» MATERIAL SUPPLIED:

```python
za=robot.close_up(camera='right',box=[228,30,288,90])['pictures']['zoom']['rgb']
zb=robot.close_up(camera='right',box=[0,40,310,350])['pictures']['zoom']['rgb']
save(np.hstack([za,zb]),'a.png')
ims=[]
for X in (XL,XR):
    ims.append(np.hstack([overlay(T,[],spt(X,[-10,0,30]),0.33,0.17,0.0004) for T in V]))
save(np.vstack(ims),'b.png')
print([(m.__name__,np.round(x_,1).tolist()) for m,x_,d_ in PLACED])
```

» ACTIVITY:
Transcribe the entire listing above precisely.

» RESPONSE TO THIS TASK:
```python
za=robot.close_up(camera='right',box=[228,30,288,90])['pictures']['zoom']['rgb']
zb=robot.close_up(camera='right',box=[0,40,310,350])['pictures']['zoom']['rgb']
save(np.hstack([za,zb]),'a.png')
ims=[]
for X in (XL,XR):
    ims.append(np.hstack([overlay(T,[],spt(X,[-10,0,30]),0.33,0.17,0.0004) for T in V]))
save(np.vstack(ims),'b.png')
print([(m.__name__,np.round(x_,1).tolist()) for m,x_,d_ in PLACED])
```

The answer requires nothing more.